- Born: 1950 (age 75–76)
- Education: Texas Woman's University University of Otago
- Medical career
- Institutions: University of Otago University of Missouri University of Virginia

= Linda Bullock =

American nursing professor

Linda Faye Clark Bullock (born 1950) is an American professor of nursing.

== Education ==
Bullock received a bachelor's and master's degree in nursing from Texas Woman's University. She completed a doctor of philosophy in public health at University of Otago.

== Career ==
Bullock worked with professors Judith McFarlane and Barbara Parker to investigate the consequences of physical abuse during pregnancy. Bullock showed that low birth weights were associated with abuse. Together they created tools that are used by researchers who are investigating abuse during pregnancy.

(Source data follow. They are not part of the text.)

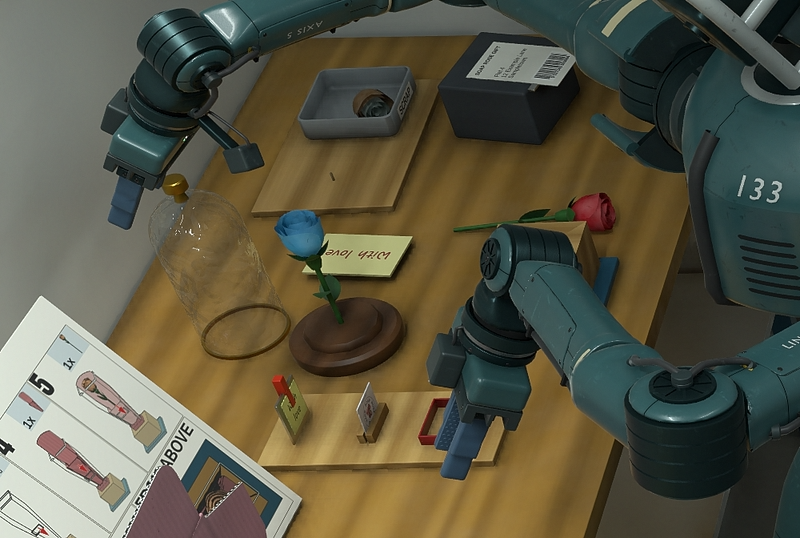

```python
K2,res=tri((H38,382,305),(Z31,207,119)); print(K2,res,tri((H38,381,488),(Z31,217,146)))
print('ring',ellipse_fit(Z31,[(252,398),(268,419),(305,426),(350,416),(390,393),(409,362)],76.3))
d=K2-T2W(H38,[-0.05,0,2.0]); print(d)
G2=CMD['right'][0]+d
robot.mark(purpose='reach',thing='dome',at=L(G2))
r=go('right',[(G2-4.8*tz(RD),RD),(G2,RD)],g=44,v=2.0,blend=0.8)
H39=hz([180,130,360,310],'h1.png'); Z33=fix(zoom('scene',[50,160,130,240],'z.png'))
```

Bullock was the first nurse faculty member at Christchurch School of Medicine. She joined the faculty at University of Missouri Sinclair School of Nursing in 1997. She became a nursing professor in 2003. In January 2010, she was appointed as the director of the doctor of philosophy in nursing. In 2010, she joined the faculty at University of Virginia School of Nursing as the first Jeanette Lancaster Alumni Professor of Nursing, a funded chair.

== Awards and honors ==
Bullock is a Fellow of the American Academy of Nursing.